Sin duda alguna, uno de los aspectos más atractivos de la arquitectura tradicional en Ibiza ha sido su sencillez y su pragmatismo. La arquitectura al servicio de lo práctico. También destaca sobre manera su capacidad para integrarse en el paisaje a la perfección.

RECURSOS NATURALES

Otra característica interesante es que las casas se construían sobre laderas de colinas para aprovechar la pendiente. Se buscaba proteger la casa del viento y que el sol siempre diera en ella, por lo que la entrada siempre se orientaba hacia el sur. Los muros siempre eran anchos para que proporcionasen estabilidad a la vivienda. Y los materiales usados eran los que había en el entorno, como piedra, arena o arcilla.

BIOCLIMÁTICA

Los muros gruesos y las ventanas pequeñas sirven para aislar la temperatura del exterior.

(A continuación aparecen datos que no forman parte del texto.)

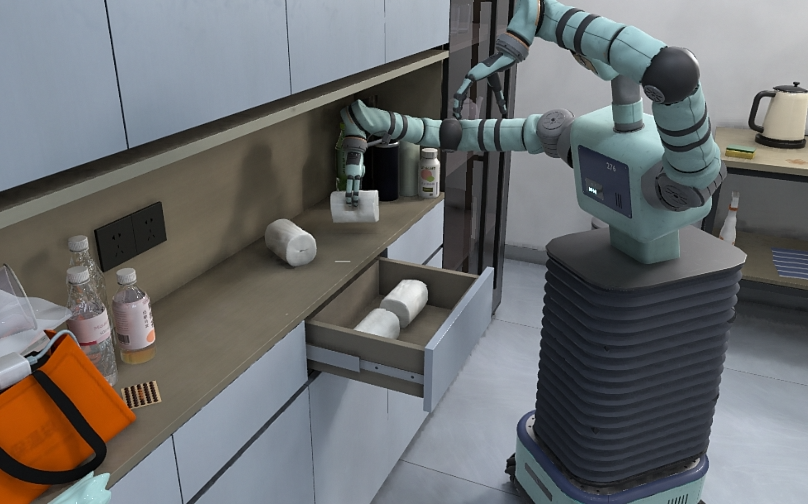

Para que el interior mantenga una temperatura fresca durante el verano y el calor en el invierno, adaptándose la casa a la climatología de cada ciclo. La ausencia de acristalamiento en las fincas originales garantizaba la ventilación necesaria para la transpiración de muros y tejados. Las fachadas orientadas al sur captan en su totalidad los rayos del sol en invierno y una mayor sombra en verano, al mismo tiempo que evita los vientos invernales del norte y permite la entrada de los vientos frescos del verano. Incluso el color blanco de las paredes tenía su función, al reflejar la luz del sol y evitar el recalentamiento del edificio en verano.

BLANCO Y AZUL

La tonalidad blanca, muy característica del estilo minimalista, está relacionada con la pureza y con la calma. En su construcción transmite sensación de limpieza y pulcritud. En el estilo ibicenco el blanco es el protagonista de las paredes, tanto en exterior como en interior, así como del mobiliario. A menudo la claridad de esta tonalidad se interrumpe con matices en azul añil o turquesa, muy comunes en puertas y contraventanas de madera.